Help your borderline child with each of these aspects!
- Chronic fear of abandonment which results in a constant search for companionship, no matter how unsatisfying.
- Clinging and distancing: Disruptive relationships due to the person’s alternating clinging and distancing behaviors. When clinging, they may exhibit dependent, helpless, childlike behaviors. They can over idealize the person they want to spend their time with, constantly seeking that person out for reassurance. When they cannot be with their chosen person, they exhibit acting-out behaviors, such as temper tantrums and self-mutilation. They distance themselves by being hostile and insulting, usually arising from discomfort with closeness.
- Splitting: Splitting arises from the person’s inability feel people are safe, and is the primary defense mechanism in BPD. They view all people, including themselves, as either all good or all bad.
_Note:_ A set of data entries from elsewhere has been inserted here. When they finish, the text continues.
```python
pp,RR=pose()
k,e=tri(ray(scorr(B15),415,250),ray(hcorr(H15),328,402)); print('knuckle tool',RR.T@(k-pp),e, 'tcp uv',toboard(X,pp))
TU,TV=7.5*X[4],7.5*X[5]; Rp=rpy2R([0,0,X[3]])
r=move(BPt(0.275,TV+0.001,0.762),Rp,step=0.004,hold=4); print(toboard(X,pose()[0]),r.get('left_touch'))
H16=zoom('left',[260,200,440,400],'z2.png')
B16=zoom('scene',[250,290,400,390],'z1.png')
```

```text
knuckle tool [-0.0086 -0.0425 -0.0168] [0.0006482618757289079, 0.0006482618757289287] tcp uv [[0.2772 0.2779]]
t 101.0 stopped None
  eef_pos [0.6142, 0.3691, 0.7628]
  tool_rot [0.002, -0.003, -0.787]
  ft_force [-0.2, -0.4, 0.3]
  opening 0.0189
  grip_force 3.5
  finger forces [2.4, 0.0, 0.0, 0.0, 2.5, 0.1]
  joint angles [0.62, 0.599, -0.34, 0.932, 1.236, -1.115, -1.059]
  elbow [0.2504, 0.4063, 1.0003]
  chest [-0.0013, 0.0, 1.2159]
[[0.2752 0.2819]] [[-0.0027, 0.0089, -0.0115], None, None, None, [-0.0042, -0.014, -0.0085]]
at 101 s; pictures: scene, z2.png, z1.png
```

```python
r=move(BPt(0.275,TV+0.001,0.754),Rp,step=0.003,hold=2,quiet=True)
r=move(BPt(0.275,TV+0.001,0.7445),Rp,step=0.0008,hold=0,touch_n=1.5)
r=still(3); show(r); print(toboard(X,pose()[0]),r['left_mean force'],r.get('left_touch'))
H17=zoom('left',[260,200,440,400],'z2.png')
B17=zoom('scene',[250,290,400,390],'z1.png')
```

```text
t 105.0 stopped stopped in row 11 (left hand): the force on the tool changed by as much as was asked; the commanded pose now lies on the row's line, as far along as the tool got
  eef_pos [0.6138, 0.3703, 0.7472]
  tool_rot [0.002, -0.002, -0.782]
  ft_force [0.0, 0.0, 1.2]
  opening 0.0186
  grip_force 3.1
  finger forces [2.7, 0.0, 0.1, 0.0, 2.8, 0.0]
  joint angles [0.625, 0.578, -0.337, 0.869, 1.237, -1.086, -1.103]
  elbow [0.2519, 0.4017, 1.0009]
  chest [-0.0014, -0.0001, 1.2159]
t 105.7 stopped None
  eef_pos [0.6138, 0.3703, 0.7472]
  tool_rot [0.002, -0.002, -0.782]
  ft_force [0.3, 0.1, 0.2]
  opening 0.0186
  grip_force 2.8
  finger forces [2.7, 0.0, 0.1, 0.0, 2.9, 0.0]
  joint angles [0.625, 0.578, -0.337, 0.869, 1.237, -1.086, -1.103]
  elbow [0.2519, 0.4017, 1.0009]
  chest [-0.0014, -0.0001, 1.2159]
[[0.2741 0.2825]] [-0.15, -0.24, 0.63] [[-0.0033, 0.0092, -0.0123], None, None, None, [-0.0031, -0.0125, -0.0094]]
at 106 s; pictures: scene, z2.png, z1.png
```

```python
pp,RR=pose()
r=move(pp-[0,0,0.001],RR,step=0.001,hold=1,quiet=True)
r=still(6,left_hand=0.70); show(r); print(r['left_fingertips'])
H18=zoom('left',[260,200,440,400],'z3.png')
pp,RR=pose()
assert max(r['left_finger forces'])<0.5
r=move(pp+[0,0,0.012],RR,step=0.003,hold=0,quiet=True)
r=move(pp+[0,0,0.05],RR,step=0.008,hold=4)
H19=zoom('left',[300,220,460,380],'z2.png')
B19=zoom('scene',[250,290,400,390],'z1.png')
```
- Manipulation: Separation fears are so intense that people become masters of manipulation. They will do just about anything to achieve relief from their separation anxiety, but their most common ploy is to play one individual against another.
- Self-destructive behaviors: Threats are most often manipulative, but some acts can prove fatal. Cutting is very common. Suicide attempts are common yet often happen in relatively safe scenarios, such as swallowing pills at home while reporting the deed to another person. Another behavior is to set up a scenario where they are victim so as to get attention and love.
- Impulsivity: Extremely rapid shifts in mood can lead to substance abuse, binge eating, reckless driving, sexual promiscuity, and excessive spending or gambling. These are similar symptoms of bipolar mania, but BPD behaviors happen for different reasons, usually in response to real or imagined abandonment.
You really can turn your borderline child’s future around.